Think about those narrow streets, those teeming masses of wretched humanity slaving for a bowl of rice! Then open your eyes and look at these comic book panels, which depict nothing of the sort. You are not even trying here, comic.

Mandarin, pagoda, opium den, rice shops (??)... quick, what's something else they have in Hong Kong? Tong dens! Tong dens. Okay, we're good, that's all the exotic Oriental background we need for THIS story.

Here in China - you can tell because that sign says "China" in real Oriental lettering - you can visit the tunnels where dragon worshippers used to sacrifice victims to their dragon god.
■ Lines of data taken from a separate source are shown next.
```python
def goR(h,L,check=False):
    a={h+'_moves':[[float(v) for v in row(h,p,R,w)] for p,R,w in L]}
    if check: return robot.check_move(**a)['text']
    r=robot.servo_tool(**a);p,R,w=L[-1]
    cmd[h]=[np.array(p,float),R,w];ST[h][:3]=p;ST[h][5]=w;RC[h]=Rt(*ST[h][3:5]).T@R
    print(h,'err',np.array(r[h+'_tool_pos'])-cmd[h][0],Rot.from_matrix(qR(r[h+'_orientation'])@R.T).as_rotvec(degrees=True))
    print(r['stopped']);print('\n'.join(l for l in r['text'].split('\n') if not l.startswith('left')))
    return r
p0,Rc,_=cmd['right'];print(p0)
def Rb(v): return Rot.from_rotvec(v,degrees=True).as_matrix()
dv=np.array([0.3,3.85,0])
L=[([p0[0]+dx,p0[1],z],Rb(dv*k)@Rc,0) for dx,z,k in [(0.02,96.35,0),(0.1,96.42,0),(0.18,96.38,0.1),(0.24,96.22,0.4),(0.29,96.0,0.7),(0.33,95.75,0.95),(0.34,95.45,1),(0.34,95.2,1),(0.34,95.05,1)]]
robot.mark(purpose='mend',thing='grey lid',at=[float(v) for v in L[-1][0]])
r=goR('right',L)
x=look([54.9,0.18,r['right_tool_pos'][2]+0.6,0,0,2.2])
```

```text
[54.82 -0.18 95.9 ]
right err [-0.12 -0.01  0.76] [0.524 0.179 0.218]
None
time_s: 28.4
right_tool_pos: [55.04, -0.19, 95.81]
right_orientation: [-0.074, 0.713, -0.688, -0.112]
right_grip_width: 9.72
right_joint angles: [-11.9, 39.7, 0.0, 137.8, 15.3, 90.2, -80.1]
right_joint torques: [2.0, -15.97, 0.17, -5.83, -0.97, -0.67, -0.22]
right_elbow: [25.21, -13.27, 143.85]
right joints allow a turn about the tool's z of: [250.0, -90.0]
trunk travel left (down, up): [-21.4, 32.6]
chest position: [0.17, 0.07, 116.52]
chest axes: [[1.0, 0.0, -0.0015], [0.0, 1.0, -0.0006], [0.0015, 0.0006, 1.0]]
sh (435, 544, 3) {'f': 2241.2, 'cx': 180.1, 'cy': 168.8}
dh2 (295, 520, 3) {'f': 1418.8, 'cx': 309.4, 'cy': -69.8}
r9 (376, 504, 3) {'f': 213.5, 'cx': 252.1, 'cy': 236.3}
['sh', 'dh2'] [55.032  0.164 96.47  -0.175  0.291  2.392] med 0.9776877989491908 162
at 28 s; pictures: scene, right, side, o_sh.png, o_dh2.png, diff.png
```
We're now at the point where our story switches from lazily half-assing its way through Chinese culture to simply making crap up and hoping the readers' parents never sprung for the "C" edition of the World Book Encyclopedia.

"Can you imagine? People believing in TUNNELS. These primitive Orientals will swallow anything!"

Isn't that just like Bill? He gets a girl alone in a dark tunnel used for horrific human sacrifice by dragon-worshipping Orientals, and all he can think about is kissing.

And now Bill has the girl right where he wants her, frightened of the horrifying dragon and holding onto him with all his might. Breaking his ribs. Steady, Lola, steady!

Oh my god Lola has turned into a dragon - some kind of a dragon drawn without the slightest attempt at approximating the appearance of any sort of Chinese dragon, because that would involve five or ten minutes of research - and is going to sacrifice Bill! To herself! Classic Lola.

Let's draw the curtain on that scene, and take a look at our next American victim getting into Hong Kong, immediately getting onto the American bus to take the American bus tour so as to have the least amount of contact with this strange foreign nation he decided to visit for some reason.

Sorry, I'm rooting for the dragons here. Go dragons!